The registry lookup follows an asynchronous workflow:

Search

Didit queries the registry with the provided company name, country, and optional registration number. The search runs asynchronously.

Poll results

Poll the search status until results are resolved. Large registries may take a few seconds to return results.

Select company

Review the returned companies and select the correct match. Didit links the selected company to the KYB check and populates all available data.

Manual submission

If the company is not found in the registry, submit company data manually. The session continues with the provided data, and is_from_registry is set to false.

Retrieved data

FieldDescription
company_nameLegal name as registered with the authority
registration_numberOfficial company registration or incorporation number
country_codeCountry of incorporation (ISO 3166-1 alpha-3)
company_typeLegal entity type (Ltd, LLC, PLC, SA, GmbH, SL, etc.)
registry_statusCurrent company status from the registry (active, dissolved, struck_off, etc.)
incorporation_dateDate the company was originally registered
registered_addressOfficial registered office address
tax_numberTax identification number where available
alternative_names[]Trade names, dbas, former legal names
legal_entity_identifierLEI — for financial institutions and listed entities
nature_of_businessShort description of the business (in the registry’s language)
registered_capitalAuthorized / issued capital as an {amount, currency} object
location_of_registrationCity / subdivision of the registry of record
control_schemeControl / governance scheme where the registry exposes it
website, email, phoneContact details on file with the registry
addresses[]Additional registered or trading addresses
industries[]Industry classification codes (SIC, NACE, or local equivalents)
accountsFiling dates — due_by_date, last filed, and next filing date
financial_summarySummary financial data where the registry publishes it (revenue, employees, filing status)
confirmed_by_user_atTimestamp when the end user confirmed or edited the registry data
last_console_edit_atTimestamp of the last console-side edit by an analyst
is_editabletrue while registry-sourced data can still be edited by the end user in the hosted flow
is_from_registrytrue for registry-sourced companies, false for manual entry
fetch_statuspending, resolved, or failed — registry lookup state
verification_statusverified, failed, or unknown

Company statuses

StatusDescription
ActiveCompany is currently active and in good standing
DissolvedCompany has been formally dissolved
Struck offRemoved from the register (e.g., for non-compliance)
In liquidationCompany is in the process of being wound up
DormantRegistered but not currently trading
Companies with a status other than Active may be automatically flagged or declined depending on your workflow configuration.

Data source indicator

Each company record includes an is_from_registry flag:
  • true — data was retrieved from an official company registry
  • false — data was manually submitted because the company was not found in the registry
The fetch_status field tracks whether the registry lookup has completed, failed, or is still in progress.

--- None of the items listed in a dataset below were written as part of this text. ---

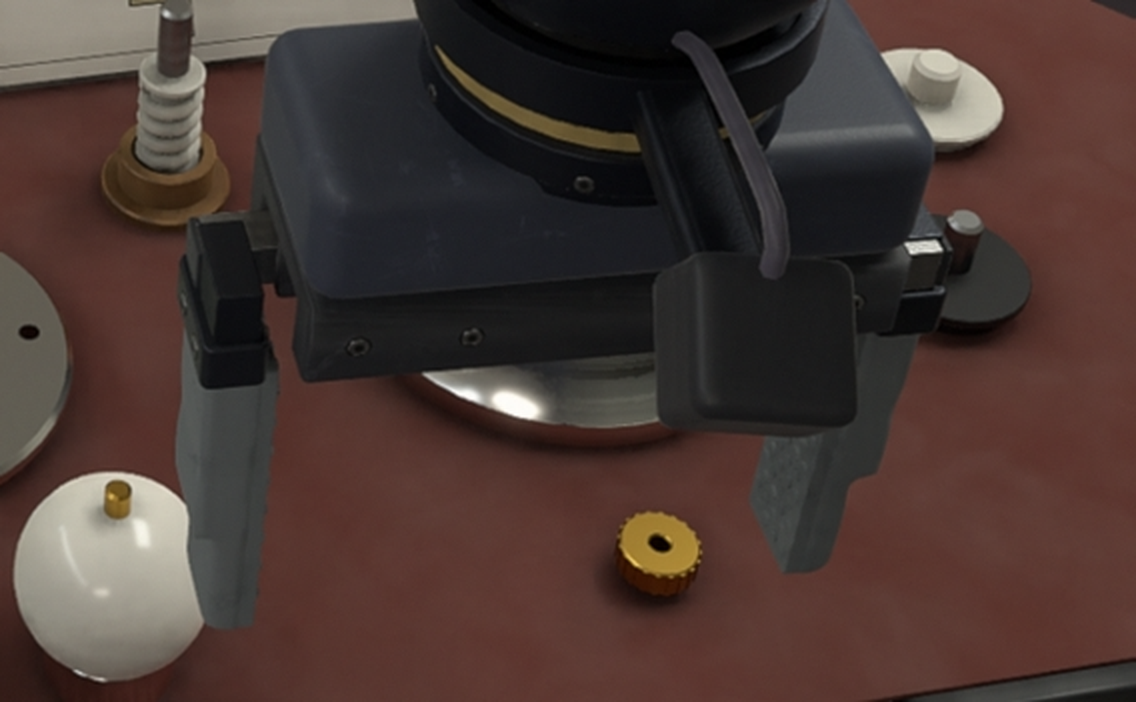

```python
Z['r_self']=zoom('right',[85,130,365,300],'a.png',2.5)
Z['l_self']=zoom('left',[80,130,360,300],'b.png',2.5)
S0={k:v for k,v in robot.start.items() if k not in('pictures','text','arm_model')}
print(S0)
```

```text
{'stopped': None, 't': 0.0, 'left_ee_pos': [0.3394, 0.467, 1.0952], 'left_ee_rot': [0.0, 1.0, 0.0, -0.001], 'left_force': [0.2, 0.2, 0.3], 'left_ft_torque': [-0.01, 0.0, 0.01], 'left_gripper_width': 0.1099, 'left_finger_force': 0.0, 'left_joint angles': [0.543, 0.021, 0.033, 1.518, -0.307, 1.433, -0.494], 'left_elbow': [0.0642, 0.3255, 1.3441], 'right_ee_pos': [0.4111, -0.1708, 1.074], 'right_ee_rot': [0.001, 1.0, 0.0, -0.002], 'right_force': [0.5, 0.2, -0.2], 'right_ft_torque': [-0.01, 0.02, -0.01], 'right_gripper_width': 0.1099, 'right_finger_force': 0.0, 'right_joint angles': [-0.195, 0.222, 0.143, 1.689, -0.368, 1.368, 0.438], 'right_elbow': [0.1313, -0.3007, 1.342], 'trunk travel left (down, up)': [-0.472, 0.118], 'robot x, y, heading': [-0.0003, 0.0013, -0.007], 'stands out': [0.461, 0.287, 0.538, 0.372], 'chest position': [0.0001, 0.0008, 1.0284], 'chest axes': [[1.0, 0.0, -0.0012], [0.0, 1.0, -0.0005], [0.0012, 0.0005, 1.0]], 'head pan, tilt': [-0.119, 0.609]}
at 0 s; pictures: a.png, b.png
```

Registry data vs user-provided data

Didit keeps registry-returned data and user-confirmed data as separate audit records, with a merged canonical view used by downstream checks. Every company carries three related blocks:
FieldDescription
registry_dataRaw payload returned by the registry. Immutable — kept as an audit record of exactly what the registry said, unchanged.
user_provided_dataWhat the end user confirmed or edited during the registry-confirmation step in the hosted flow.
Top-level canonical fields (company_name, registration_number, country_code, incorporation_date, etc.)The merged truth — user-confirmed data when present, registry data as fallback. Downstream features (document OCR cross-check, AML screening, risk assessment) run against the canonical view.
The confirmed_by_user_at timestamp marks when the end user confirmed or edited the registry data. While that timestamp is still null and is_editable is true, the end user can continue to modify fields inside the hosted flow. For manual-entry companies (is_from_registry: false), user_provided_data is the only source and is_editable becomes false after the user submits. Analysts can see the two sources side-by-side in the Business Console session review and diff what the registry said vs what the user confirmed.

Data cross-referencing

Didit automatically compares the user-provided / canonical data with what the registry returned, and with OCR data extracted from uploaded documents:
  • Company name — fuzzy matching to account for abbreviations and formatting differences
  • Registration number — exact match validation
  • Country — consistency check between provided and registry country
  • Address — geocoding and normalization for comparison
Any inconsistencies are flagged as warnings in the session and visible to analysts in the console.

Financial summary

Where available, Didit retrieves summary financial data from the registry:
  • Revenue or turnover
  • Number of employees
  • SIC/NACE industry codes
  • Filing dates and compliance status

Additional registry fields

Depending on jurisdiction coverage, the registry response may also include:
  • alternative_names[] — trade names, dbas, former legal names
  • legal_entity_identifier (LEI) — for financial institutions and listed entities
  • website, email, phone — contact information on file with the registry
  • nature_of_business — short description (in the language of the registry)
  • registered_capital — authorized / issued capital as an {amount, currency} object
All fields land in the business block of the KYB decision.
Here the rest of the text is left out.